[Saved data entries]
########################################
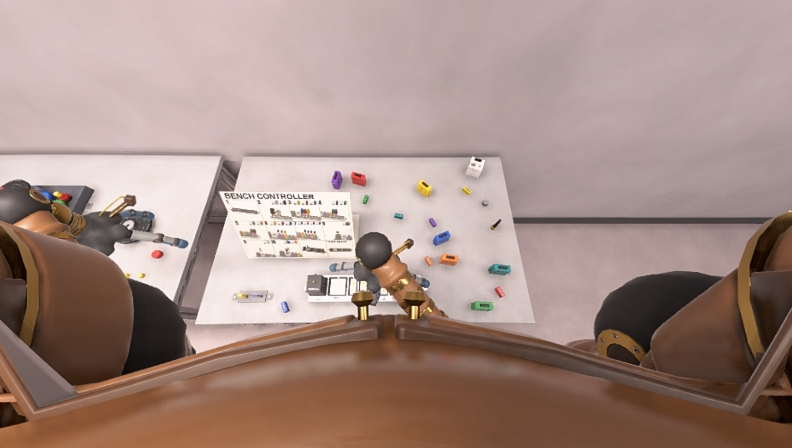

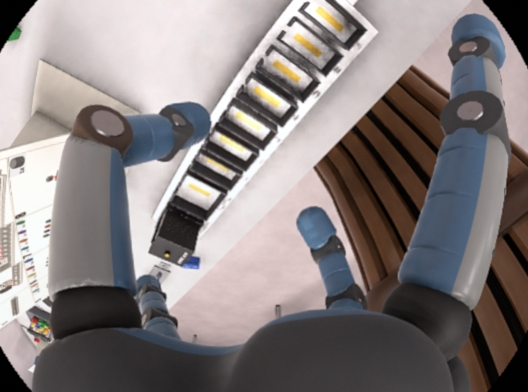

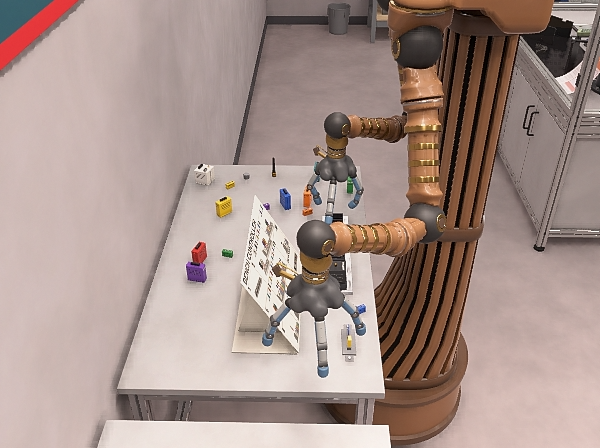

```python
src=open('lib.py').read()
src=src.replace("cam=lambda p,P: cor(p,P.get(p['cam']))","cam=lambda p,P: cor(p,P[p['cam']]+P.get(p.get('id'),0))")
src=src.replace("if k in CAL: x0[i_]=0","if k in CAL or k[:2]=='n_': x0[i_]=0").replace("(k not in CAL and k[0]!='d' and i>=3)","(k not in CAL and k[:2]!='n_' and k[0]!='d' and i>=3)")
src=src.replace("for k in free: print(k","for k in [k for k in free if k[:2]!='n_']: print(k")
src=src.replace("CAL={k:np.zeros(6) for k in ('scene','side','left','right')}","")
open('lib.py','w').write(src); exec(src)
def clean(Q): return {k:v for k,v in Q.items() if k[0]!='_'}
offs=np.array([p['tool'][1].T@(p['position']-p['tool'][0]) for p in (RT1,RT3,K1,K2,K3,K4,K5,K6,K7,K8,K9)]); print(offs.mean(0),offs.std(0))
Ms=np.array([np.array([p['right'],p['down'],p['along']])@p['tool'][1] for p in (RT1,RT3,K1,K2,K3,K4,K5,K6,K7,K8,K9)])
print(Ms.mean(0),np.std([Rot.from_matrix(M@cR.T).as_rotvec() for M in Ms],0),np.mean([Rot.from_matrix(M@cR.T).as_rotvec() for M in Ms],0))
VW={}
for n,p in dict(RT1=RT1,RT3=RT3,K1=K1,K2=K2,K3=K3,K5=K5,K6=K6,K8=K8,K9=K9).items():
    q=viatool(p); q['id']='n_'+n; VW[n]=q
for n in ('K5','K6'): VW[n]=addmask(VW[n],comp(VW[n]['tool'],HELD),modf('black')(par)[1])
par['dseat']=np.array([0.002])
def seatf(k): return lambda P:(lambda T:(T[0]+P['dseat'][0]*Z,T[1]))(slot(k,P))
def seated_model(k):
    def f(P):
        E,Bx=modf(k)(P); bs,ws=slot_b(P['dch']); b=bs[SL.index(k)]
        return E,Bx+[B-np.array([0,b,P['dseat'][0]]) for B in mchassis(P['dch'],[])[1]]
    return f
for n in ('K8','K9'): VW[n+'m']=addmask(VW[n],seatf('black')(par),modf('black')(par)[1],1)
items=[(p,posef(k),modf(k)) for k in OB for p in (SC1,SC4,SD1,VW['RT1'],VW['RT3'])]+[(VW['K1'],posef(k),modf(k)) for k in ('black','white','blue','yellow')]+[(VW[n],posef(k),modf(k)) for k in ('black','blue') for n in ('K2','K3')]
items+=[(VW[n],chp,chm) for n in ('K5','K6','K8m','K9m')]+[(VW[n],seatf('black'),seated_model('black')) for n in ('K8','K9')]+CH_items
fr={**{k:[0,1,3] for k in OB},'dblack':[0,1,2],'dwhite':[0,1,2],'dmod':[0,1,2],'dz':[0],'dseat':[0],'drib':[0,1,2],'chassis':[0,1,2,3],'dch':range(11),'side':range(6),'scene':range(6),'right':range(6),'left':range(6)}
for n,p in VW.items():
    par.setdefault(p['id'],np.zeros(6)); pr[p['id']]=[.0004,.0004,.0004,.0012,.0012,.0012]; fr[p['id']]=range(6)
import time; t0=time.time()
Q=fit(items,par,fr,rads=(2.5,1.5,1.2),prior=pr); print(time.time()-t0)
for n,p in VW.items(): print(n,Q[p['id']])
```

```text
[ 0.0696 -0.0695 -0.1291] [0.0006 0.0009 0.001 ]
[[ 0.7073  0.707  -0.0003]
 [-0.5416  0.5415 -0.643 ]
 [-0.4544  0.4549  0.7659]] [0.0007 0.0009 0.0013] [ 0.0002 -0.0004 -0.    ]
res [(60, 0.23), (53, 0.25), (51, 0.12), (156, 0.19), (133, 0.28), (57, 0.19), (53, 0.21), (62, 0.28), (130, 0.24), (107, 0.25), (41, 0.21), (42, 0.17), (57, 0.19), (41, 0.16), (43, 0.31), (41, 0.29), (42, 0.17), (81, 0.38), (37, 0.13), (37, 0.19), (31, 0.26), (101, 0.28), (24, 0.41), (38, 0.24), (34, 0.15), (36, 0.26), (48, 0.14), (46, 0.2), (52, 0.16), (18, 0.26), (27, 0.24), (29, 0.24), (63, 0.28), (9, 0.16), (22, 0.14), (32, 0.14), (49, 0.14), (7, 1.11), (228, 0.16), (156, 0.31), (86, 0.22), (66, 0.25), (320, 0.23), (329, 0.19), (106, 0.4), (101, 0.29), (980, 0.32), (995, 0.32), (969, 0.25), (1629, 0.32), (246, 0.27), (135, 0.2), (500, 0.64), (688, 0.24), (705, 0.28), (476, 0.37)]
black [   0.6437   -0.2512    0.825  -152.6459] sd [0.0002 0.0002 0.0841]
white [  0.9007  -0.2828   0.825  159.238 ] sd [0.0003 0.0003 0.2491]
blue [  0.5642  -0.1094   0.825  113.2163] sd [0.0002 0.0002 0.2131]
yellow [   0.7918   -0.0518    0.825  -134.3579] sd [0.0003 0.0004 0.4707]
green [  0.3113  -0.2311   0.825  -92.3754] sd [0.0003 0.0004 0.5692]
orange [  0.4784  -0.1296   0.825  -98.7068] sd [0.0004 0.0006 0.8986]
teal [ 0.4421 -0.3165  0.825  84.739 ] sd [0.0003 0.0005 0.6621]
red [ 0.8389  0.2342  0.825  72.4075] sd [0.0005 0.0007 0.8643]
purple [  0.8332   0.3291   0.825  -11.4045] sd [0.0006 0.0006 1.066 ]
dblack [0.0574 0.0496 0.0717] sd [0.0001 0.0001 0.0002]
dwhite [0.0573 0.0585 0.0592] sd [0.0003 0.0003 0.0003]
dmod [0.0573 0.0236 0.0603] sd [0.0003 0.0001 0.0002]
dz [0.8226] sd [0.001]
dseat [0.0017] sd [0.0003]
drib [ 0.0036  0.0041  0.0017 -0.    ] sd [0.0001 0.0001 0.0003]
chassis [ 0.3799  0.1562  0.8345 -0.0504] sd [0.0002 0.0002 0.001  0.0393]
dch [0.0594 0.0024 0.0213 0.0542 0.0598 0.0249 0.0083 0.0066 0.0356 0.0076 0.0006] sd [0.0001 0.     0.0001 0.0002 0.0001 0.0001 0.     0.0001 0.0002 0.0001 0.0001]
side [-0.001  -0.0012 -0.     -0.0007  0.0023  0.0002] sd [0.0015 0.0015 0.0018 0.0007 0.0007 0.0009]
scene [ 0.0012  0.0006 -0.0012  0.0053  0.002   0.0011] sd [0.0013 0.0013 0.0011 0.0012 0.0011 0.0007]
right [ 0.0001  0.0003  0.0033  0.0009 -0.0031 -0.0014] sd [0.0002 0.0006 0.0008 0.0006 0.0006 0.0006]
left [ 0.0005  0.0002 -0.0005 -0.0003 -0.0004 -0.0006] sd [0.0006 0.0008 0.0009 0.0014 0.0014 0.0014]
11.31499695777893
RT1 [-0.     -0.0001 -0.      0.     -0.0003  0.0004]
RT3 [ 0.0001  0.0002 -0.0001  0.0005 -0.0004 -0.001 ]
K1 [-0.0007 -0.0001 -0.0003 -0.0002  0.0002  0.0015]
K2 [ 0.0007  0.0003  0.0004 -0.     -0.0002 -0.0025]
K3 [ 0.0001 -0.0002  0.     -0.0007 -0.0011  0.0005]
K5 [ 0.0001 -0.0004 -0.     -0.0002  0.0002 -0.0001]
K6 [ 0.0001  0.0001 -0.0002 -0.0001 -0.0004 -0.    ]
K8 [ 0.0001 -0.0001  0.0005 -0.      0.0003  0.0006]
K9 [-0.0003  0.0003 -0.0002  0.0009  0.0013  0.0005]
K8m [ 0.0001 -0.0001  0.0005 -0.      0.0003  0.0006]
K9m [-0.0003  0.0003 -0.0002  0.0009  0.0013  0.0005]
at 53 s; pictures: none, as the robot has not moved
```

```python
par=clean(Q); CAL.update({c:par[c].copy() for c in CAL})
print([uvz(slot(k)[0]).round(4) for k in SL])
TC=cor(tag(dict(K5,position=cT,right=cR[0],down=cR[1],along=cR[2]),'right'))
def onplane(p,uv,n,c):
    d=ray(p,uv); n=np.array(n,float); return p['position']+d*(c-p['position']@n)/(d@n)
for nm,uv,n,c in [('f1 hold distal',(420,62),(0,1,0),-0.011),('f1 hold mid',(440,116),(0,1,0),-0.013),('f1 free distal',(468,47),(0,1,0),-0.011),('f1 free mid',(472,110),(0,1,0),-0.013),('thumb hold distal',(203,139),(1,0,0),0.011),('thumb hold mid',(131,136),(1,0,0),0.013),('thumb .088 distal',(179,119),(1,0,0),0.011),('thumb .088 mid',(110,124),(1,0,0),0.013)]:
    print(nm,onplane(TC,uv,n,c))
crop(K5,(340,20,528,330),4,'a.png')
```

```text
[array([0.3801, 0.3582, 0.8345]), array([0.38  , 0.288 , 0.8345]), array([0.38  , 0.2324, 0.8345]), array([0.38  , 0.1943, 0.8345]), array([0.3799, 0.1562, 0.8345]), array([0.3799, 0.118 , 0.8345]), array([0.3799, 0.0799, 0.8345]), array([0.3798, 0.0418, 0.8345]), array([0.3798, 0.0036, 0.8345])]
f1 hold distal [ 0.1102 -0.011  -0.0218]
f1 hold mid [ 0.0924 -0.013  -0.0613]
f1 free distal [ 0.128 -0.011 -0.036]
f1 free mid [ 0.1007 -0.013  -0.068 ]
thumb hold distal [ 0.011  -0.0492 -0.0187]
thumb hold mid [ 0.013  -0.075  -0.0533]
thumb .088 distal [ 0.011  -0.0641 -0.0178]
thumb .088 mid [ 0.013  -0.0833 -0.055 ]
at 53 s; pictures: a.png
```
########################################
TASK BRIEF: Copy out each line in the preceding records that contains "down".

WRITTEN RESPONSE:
Ms=np.array([np.array([p['right'],p['down'],p['along']])@p['tool'][1] for p in (RT1,RT3,K1,K2,K3,K4,K5,K6,K7,K8,K9)])
TC=cor(tag(dict(K5,position=cT,right=cR[0],down=cR[1],along=cR[2]),'right'))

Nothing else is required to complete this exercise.